Bucks guard Pat Connaughton, who was also a guest on the show, piled on with additional criticism. “I’m talking like, the carpet that’s matted down to the point where it’s worn out in areas,” he said. “The lockers are tighter than my shoulders, there’s only enough for 15 guys, maybe 16.”
Connaughton added the “old-school showers” have “rut all over the tile,” and claimed the ice baths are “unusable.”
Robinson also griped about the Garden’s trademark parquet floor. “The parquet, there’s little spaces in between it,” he said. “The fact that they haven’t somehow closed it, it seems like a liability.”
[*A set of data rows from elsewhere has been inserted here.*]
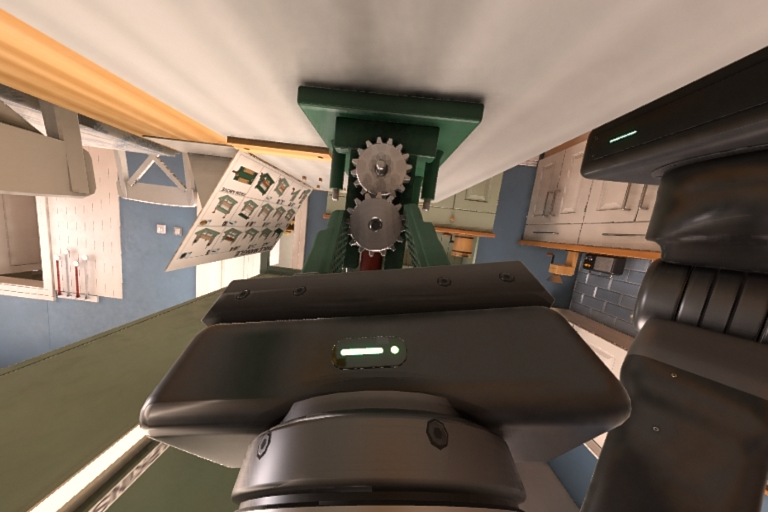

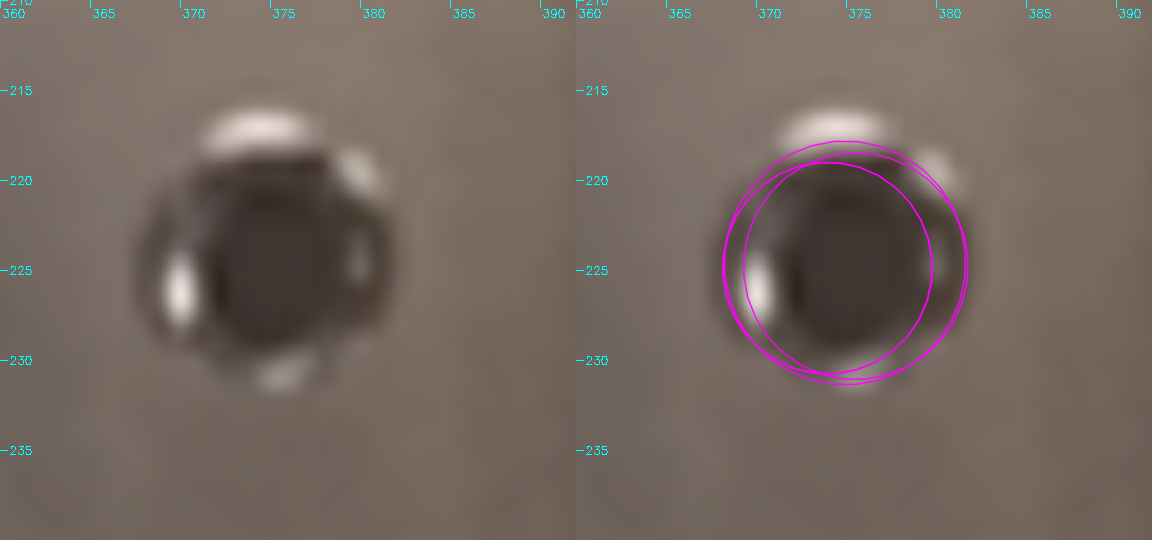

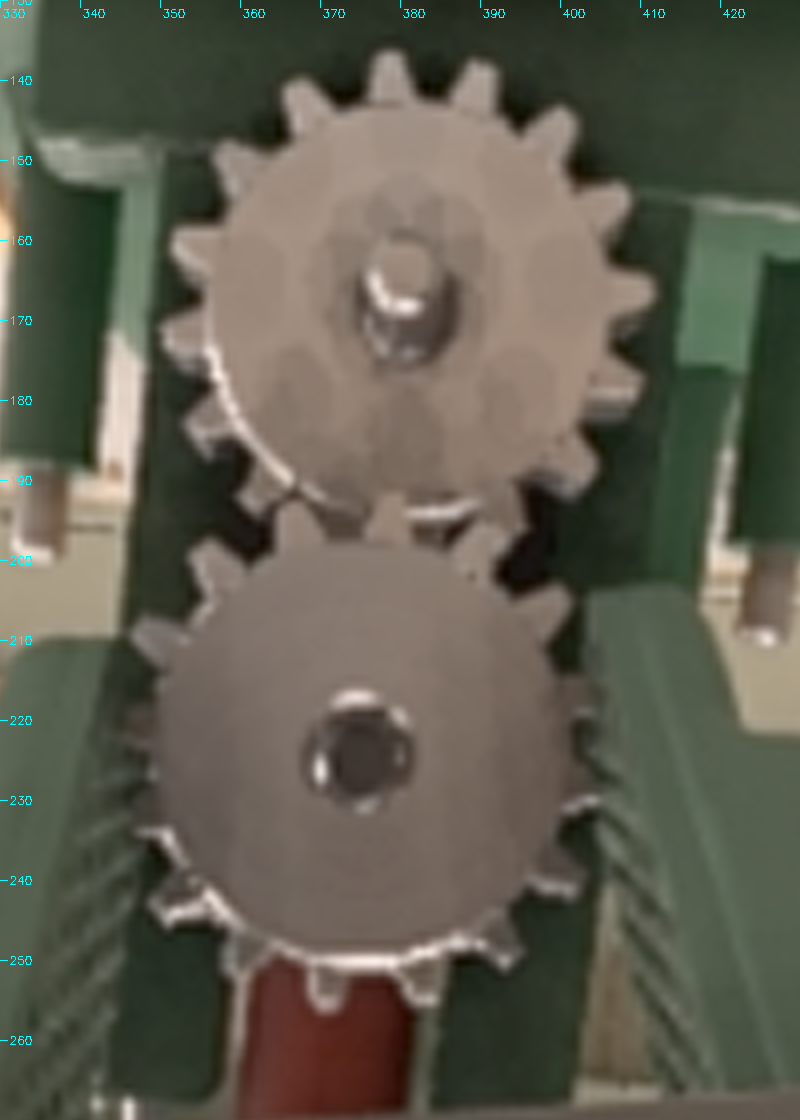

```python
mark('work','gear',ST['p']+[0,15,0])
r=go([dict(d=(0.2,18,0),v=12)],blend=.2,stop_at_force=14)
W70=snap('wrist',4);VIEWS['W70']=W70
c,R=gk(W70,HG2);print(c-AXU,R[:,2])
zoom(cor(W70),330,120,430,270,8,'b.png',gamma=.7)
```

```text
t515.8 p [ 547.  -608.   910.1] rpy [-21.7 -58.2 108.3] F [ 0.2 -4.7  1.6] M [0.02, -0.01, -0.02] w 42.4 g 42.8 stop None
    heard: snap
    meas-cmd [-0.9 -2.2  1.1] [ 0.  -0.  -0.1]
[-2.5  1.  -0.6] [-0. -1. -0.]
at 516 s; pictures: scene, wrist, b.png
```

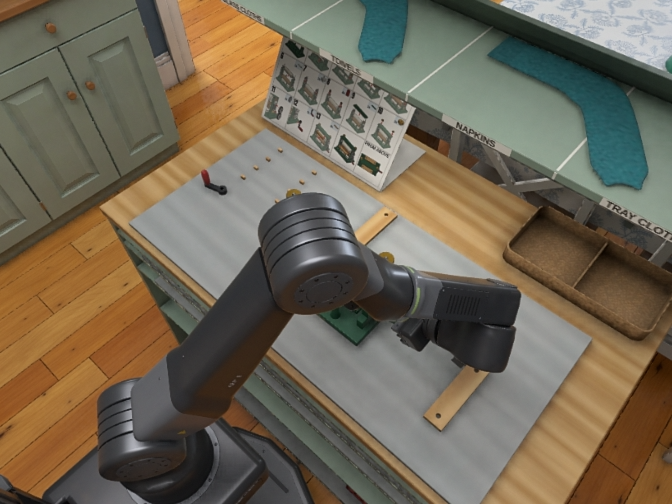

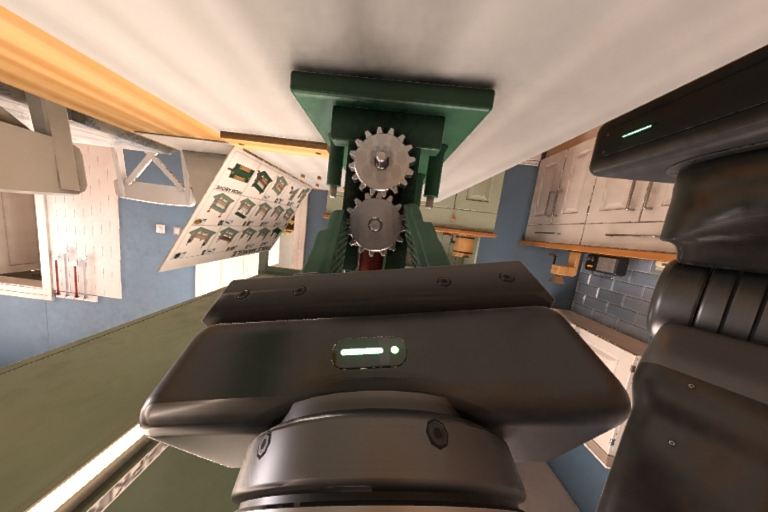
Though Robinson and Connaughton are foes of the Celtics right now, they’re both from the New England area: Connaughton attended St. John’s Prep, and Robinson was born in Maine and went to high school in Massachusetts.
With that in mind, both players are steeped in Celtics history. They don’t think the lackluster locker room conditions are incidental.
“With it being Boston and us being two guys from the New England area and [the Celtics] being our favorite team growing up, it’s got to be on purpose,” said Connaughton.
The Celtics went 28-13 at home last season, and experienced rough losses to the Warriors in Games 4 and 6 of the NBA Finals.
It doesn’t seem like the bad showers impeded Steph Curry’s performance.